這麼久以來,皇后一直扣著掌宮印,就是不願意交給曲柚,流雲替曲柚心急,囑咐了曲柚好幾次說她如果能想辦法,還是儘量早點從皇后那裡要來掌宮印的好,利用太子對她的寵愛也行,給太子吹吹枕邊風也行。
曲柚被流雲說得多了,也應和她,答應努力去爭取掌宮印,可是她都是嘴上說說,一直未有實際行動,做什麼事情都懶懶的,沒有什麼功利心。
此時皇后直接將掌宮印送到曲柚面前,流雲自然意想不到。
“以後東宮的事宜,本宮不會再插手,你是太子妃,理應掌管東宮內務大小事務,親力親為一些,打理好東宮,也不枉費太子那般疼你,切莫讓本宮失望,也切莫讓太子失望。”
皇后又諄諄教導起來,話鋒一轉,說道:“這掌宮印你拿去,也請你明白自己身上的重任,數年來,太子一心朝政,不肯選妃,也不肯納妾,連個暖榻的也沒有。你也知道,若不是太后堅持,太子根本不願意娶你,此番太子寵愛於你,是你的福分。”

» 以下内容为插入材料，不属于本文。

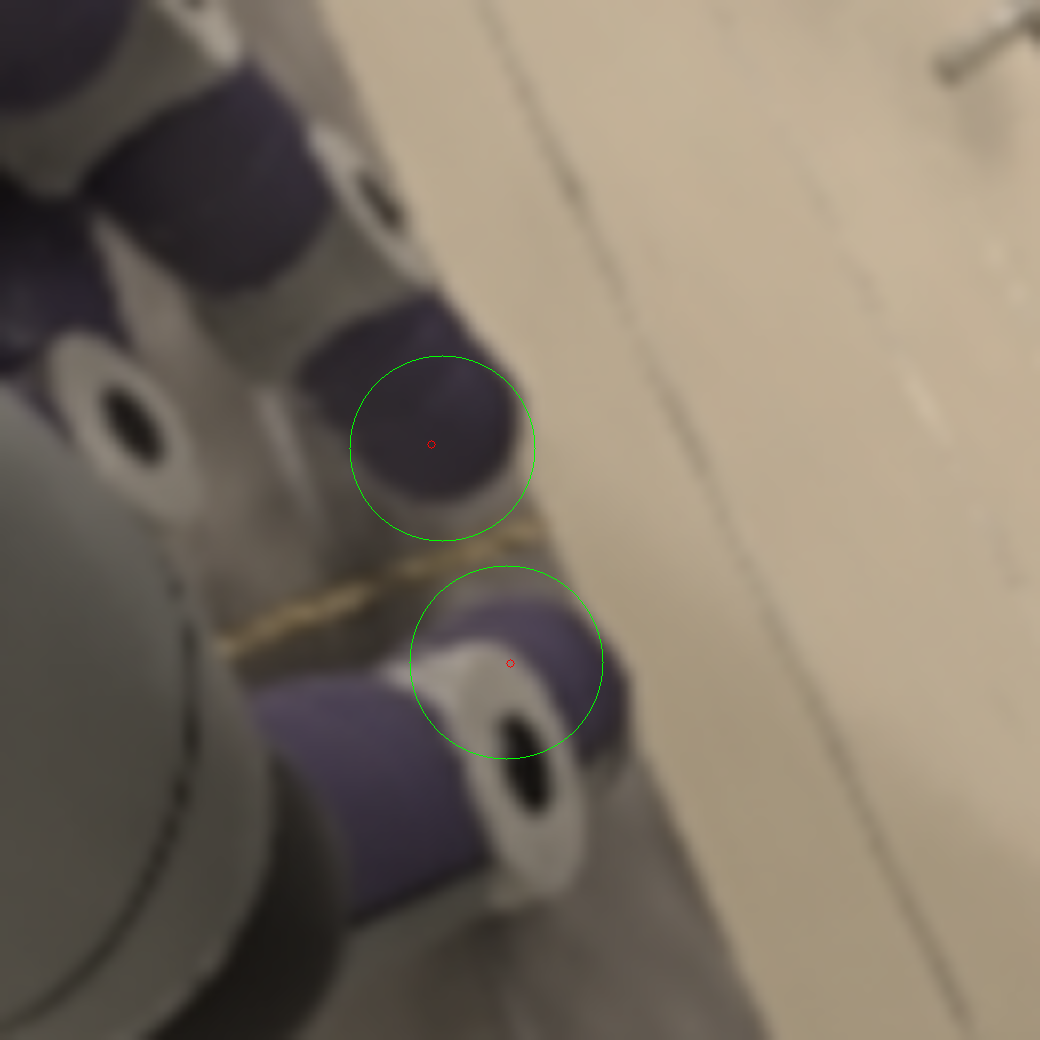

“有福分,亦有責任,太子也二十老幾了,至今膝下卻無半個子嗣,你作為太子妃,理應為太子分憂皇嗣之事,你身子弱,本宮不逼你,也不催你,先養好身子要緊,耶律國公主入宮,皇上一直有意將耶律國公主許給太子,可是太子糊塗,拗著脾氣不肯答應,皇上很生氣,本宮也很生氣,拿太子一點辦法也沒有,所以這件事情,本宮交給你去辦,這便是你獲得掌宮印的第一個任務,想辦法勸勸太子,務必讓他納了耶律國公主。”